Can You Count On SNH Stock’s Payout?
You can’t count on most high-yield stocks. In fact, I toss out a lot of the names that cross my desk with excessively large payouts.
Like Halloween and vegetables, reliable dividends and big yields just don’t seem to go together. But today’s stock, which sports a nice 9.2% yield, should inspire confidence, at least as far as we care about the distribution.
Senior Housing Properties Trust (NASDAQ:SNH) is a real estate investment trust (REIT) that owns a collection of medical and skilled nursing facilities across the country.
The partnership has established an impressive track record. Since the company began paying distributions in 2001, management has never cut the distribution.
Over that period, executives have boosted the payout more or less in line with profits. Such a history shows a certain commitment to unitholders.
Today, the partnership stands in good financial health. In 2018, analysts estimate Senior Housing Properties Trust will generate $424.0 million in fund flows from operations (a better indicator of business performance than net income) and pay out $371.0 million in distributions. That comes out to a payout ratio of 88%.
As a rule of thumb, I like to see companies to pay out 90% or less of their cash flow in dividends. That ensures enough wiggle room to keep paying shareholders even in the event of a difficult year or two.
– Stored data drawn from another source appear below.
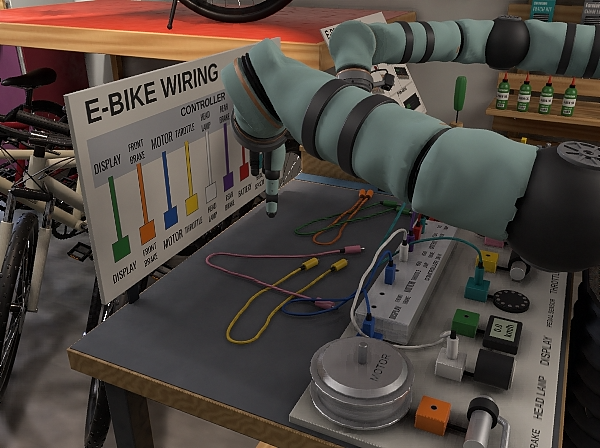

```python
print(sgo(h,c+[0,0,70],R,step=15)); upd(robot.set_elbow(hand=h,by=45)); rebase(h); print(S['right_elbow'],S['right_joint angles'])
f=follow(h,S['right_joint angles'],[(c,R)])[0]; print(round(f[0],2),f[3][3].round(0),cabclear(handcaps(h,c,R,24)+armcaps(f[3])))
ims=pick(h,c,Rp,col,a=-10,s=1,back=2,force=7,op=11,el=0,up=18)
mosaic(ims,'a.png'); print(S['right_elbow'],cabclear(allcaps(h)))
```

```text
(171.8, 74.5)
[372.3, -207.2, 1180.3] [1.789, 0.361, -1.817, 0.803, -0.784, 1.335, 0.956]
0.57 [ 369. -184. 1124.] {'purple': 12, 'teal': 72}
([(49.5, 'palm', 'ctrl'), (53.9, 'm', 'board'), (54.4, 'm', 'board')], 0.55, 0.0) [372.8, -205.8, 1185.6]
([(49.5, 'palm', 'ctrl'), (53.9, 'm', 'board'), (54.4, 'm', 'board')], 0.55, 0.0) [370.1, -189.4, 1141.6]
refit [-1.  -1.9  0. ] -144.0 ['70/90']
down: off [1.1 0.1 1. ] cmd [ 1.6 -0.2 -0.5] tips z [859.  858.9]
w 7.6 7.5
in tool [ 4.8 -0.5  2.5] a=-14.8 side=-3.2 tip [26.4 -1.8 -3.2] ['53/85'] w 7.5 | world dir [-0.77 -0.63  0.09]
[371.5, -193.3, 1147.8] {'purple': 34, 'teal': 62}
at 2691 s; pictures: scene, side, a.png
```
So SNH stock’s 88% payout ratio still sits within my comfort zone. Moreover, that distribution will likely continue to grow.
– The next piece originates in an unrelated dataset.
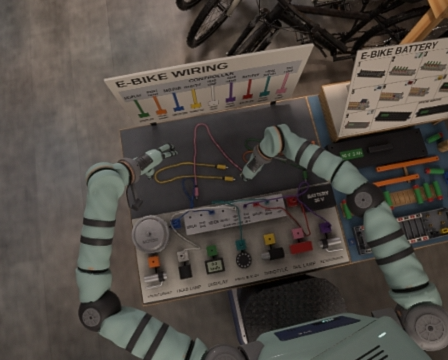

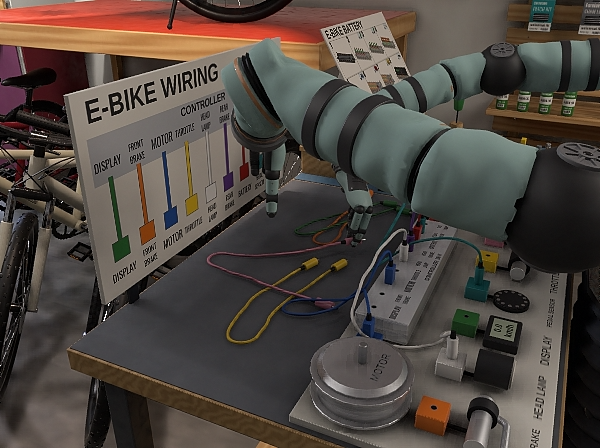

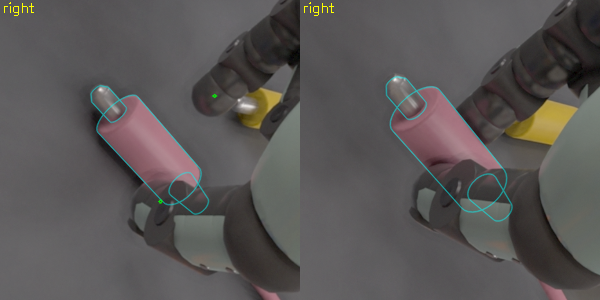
Each day, 10,000 baby boomers turn 65. That will boost demand for all types of medical services, from wellness centers and medical research facilities to nursing homes and retirement communities.
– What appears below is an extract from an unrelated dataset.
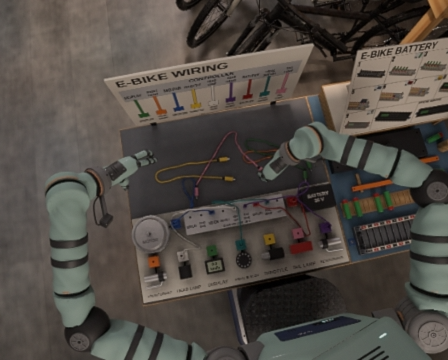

Senior Housing Properties Trust has spent billions on acquisitions in recent years to take advantage of this opportunity. Rent hikes, cost cuts, and other initiatives should also boost the bottom line.
Source: “Distributions,” Senior Housing Properties Trust, last accessed October 22, 2018.
The only thing that might give investors pause? Interest rates. Like most REITs, Senior Housing Properties Trust has funded most of its expansion through debt. Such growth could slow down if we see a big spike in interest rates.
That said, management has done a good job locking in today’s low rates through long-term debt issues. If the Federal Reserve continues to jack up yields, it shouldn’t have a big impact on the company’s cash flow.
In other words, SNH stock and its distribution look safe for now.